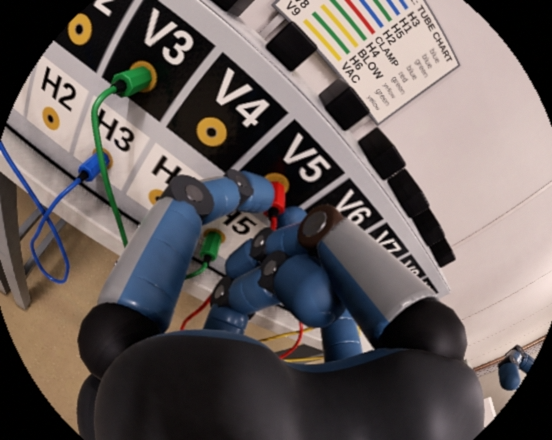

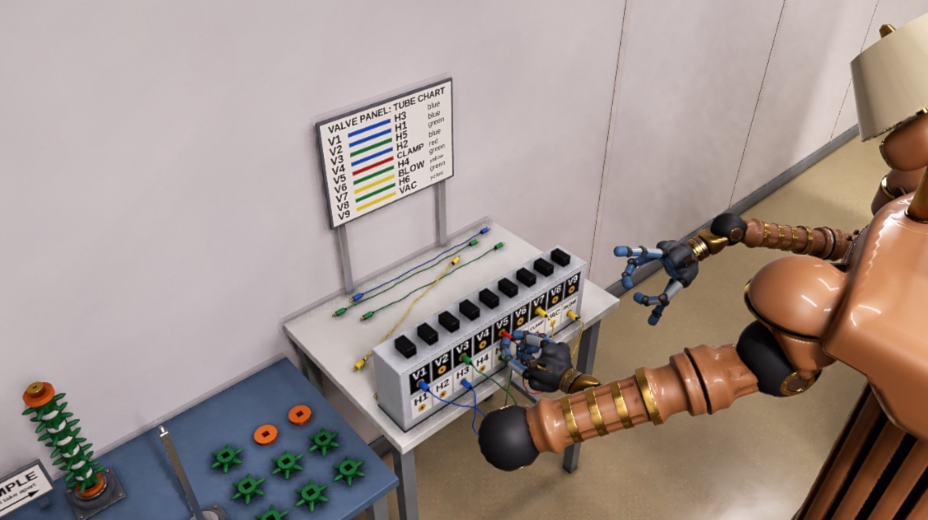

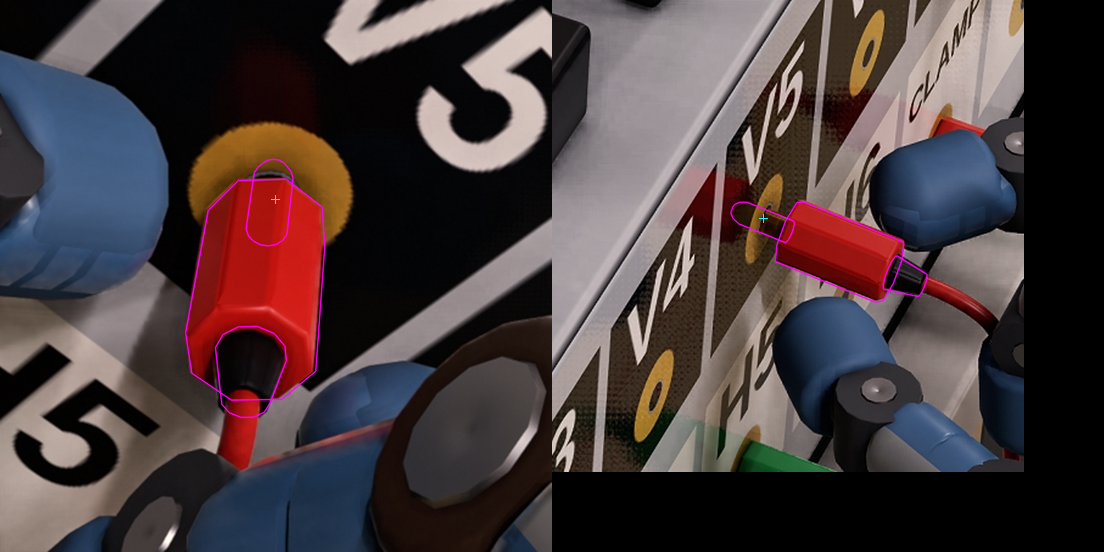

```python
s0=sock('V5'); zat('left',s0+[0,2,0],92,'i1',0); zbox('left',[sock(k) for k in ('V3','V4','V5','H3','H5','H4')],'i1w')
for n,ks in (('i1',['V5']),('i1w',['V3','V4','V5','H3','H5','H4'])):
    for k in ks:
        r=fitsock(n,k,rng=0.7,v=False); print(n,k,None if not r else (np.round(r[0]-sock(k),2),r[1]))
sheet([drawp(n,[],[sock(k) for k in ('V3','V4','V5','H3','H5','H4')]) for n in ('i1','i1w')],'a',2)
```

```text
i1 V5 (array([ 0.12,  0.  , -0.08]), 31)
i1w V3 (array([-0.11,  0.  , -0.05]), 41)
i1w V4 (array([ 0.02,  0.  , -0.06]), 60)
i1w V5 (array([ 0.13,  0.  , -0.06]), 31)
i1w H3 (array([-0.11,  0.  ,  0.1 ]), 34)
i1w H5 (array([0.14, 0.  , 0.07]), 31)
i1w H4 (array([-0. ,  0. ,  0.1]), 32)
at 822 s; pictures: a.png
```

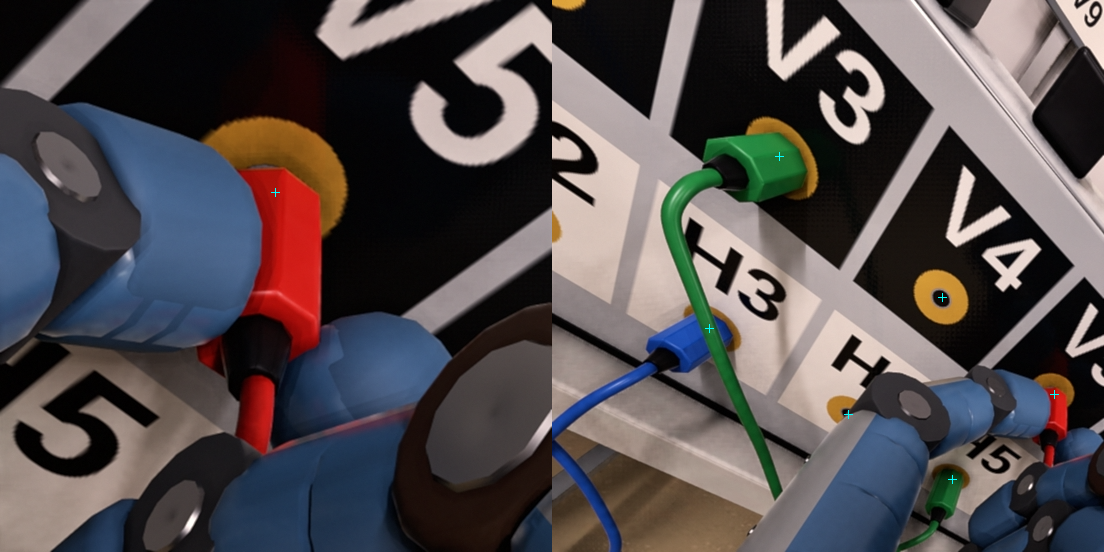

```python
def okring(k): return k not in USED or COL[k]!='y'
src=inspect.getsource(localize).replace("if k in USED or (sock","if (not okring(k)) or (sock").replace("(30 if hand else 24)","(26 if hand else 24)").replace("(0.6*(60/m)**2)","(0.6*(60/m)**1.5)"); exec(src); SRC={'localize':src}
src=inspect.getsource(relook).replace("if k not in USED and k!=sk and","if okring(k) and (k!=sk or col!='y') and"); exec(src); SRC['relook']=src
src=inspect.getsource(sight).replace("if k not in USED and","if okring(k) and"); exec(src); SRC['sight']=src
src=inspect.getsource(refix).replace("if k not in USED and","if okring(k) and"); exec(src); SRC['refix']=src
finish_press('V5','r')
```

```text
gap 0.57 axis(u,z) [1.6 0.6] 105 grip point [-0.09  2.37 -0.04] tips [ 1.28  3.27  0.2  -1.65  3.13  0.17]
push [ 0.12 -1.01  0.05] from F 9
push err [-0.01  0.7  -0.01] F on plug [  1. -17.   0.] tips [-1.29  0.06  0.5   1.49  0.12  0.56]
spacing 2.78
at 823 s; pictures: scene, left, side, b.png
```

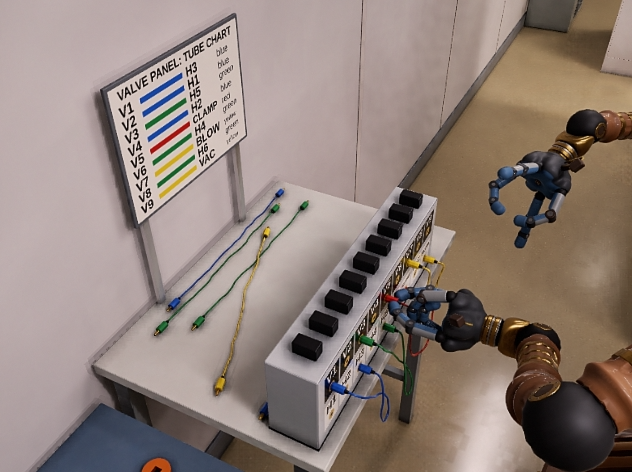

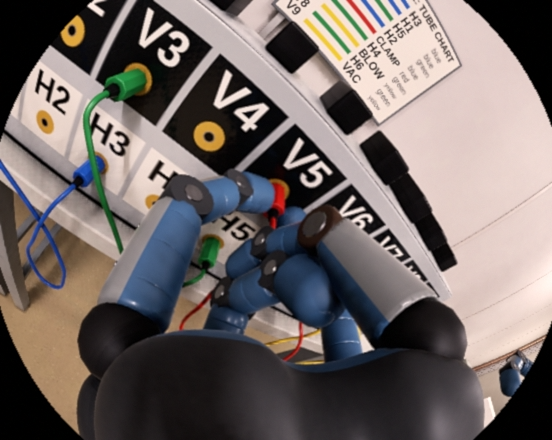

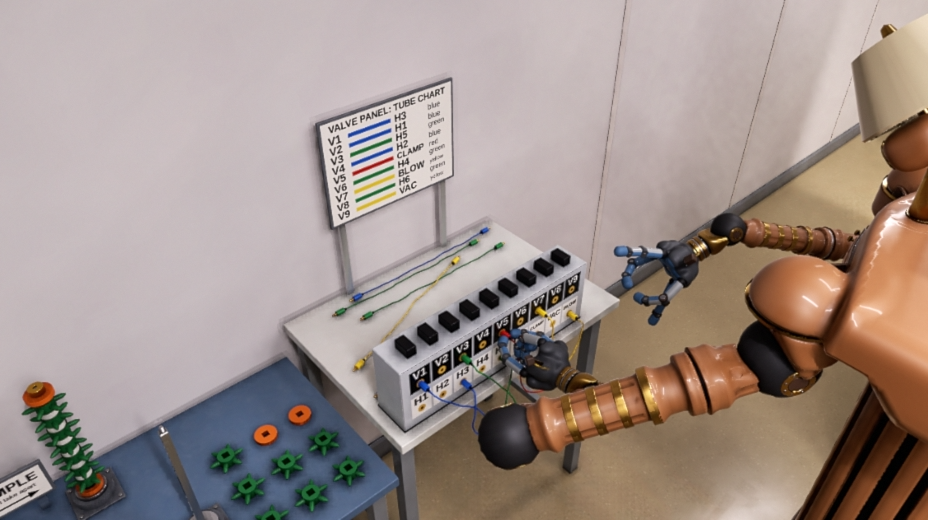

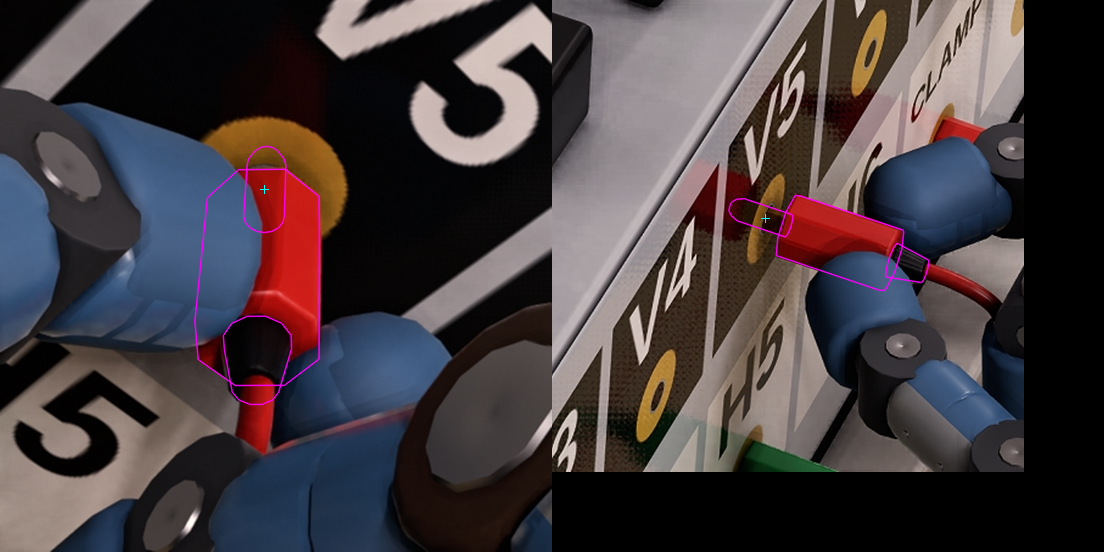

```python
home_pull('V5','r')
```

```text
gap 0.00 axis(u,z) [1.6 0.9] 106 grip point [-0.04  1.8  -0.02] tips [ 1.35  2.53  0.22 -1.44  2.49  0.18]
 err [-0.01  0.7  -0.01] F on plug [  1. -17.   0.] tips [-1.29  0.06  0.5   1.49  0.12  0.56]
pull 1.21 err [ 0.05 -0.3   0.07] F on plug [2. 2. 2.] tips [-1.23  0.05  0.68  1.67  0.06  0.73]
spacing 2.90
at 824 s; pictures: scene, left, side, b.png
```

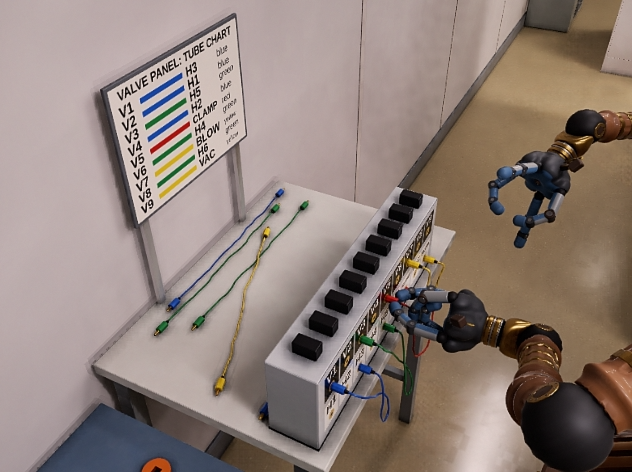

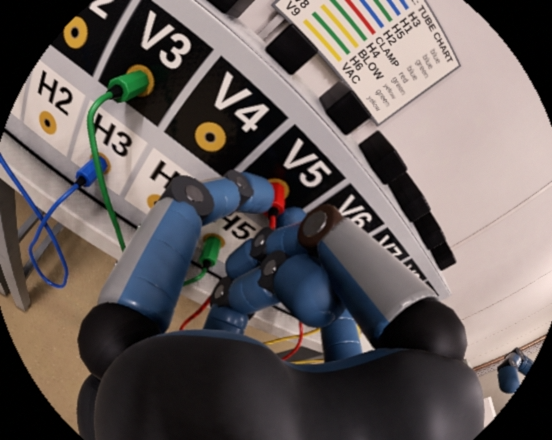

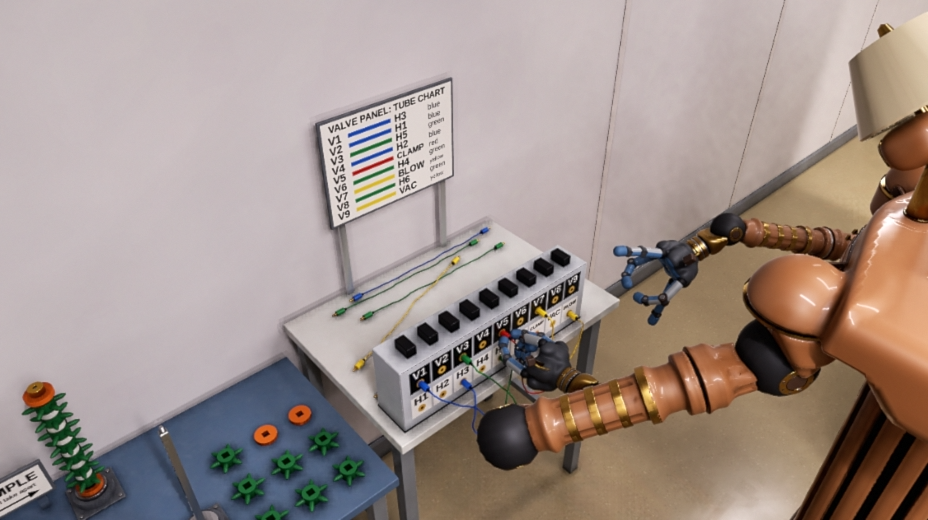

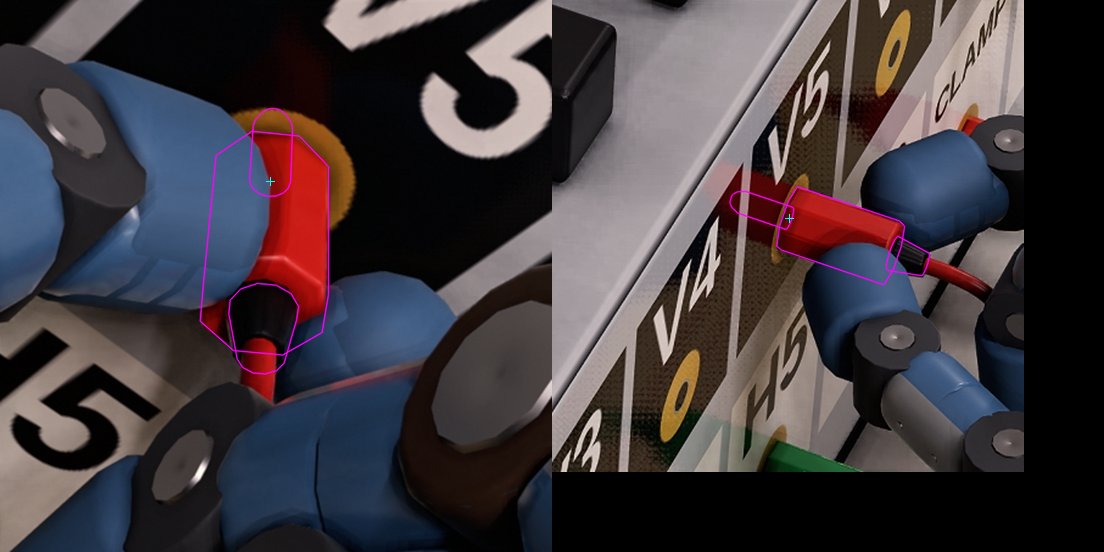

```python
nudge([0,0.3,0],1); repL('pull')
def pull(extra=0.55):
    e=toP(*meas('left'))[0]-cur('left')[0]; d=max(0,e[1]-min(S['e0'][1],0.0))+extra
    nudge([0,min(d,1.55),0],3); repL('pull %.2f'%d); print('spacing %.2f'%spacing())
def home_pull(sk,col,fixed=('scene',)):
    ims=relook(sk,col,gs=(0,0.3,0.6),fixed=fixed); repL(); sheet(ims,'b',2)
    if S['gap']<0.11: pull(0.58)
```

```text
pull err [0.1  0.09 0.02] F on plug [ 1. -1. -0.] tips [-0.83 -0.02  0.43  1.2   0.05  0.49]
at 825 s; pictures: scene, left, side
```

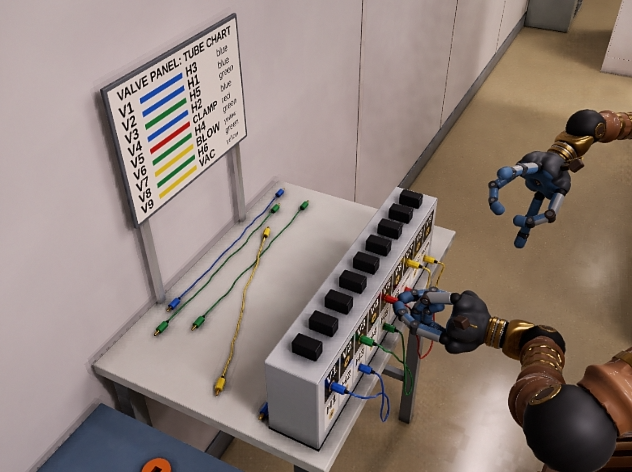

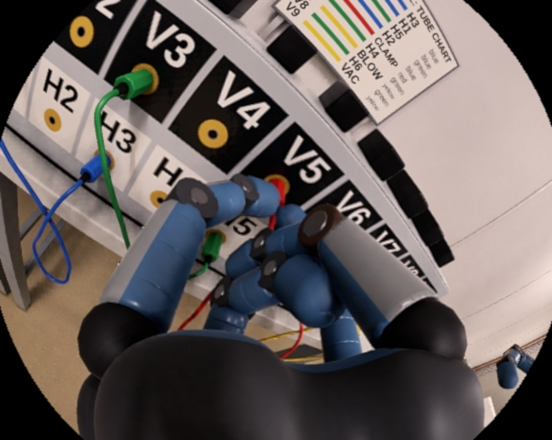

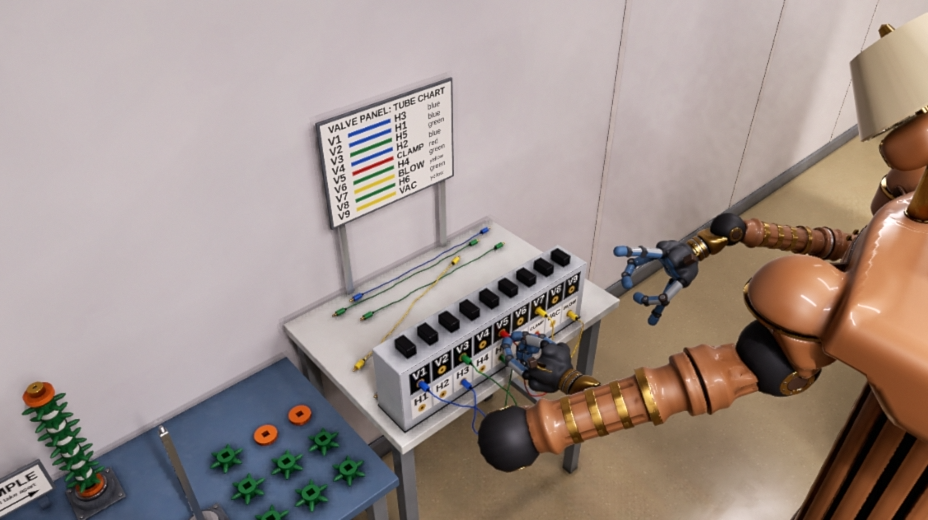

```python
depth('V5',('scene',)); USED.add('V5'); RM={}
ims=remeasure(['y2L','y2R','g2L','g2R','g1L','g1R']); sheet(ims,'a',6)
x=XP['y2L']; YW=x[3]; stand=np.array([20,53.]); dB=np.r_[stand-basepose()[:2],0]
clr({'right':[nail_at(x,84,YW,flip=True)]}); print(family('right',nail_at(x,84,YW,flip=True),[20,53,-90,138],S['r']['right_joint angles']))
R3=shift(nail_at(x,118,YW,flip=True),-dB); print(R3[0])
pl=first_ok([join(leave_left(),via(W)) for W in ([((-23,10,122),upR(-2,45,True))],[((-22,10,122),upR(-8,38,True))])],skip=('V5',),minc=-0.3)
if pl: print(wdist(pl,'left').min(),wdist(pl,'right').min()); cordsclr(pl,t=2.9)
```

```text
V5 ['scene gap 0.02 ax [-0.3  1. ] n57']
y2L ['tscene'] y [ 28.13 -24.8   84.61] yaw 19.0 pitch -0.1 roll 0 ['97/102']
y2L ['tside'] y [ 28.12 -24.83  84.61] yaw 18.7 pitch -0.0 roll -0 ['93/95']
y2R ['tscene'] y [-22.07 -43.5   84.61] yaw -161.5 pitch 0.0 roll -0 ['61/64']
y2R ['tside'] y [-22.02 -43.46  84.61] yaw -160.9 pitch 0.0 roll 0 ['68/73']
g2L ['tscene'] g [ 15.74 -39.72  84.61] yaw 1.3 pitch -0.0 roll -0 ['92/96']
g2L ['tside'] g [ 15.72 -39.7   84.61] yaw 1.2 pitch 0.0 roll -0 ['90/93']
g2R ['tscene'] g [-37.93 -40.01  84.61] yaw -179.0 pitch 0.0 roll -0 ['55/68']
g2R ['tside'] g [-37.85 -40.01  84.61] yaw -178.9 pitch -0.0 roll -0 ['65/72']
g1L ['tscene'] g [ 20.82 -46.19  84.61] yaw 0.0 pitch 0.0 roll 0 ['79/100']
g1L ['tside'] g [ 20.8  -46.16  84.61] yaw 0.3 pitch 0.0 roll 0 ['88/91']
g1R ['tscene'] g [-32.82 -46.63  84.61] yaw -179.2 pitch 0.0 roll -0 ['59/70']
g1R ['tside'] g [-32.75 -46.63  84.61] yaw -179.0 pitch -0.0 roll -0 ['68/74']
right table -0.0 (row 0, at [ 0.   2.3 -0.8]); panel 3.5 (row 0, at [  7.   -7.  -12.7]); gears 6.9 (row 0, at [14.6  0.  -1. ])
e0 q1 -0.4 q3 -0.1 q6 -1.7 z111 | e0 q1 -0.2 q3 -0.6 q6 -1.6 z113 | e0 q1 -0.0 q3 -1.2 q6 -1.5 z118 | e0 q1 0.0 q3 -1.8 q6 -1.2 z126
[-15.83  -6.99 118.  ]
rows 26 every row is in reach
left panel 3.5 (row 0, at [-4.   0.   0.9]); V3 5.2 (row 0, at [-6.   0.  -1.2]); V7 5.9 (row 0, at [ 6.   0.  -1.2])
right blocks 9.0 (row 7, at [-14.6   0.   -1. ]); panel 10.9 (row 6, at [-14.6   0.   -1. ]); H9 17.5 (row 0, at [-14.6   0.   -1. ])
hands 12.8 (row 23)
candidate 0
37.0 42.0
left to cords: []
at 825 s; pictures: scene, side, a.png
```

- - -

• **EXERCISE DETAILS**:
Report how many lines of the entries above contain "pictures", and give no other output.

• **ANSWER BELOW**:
5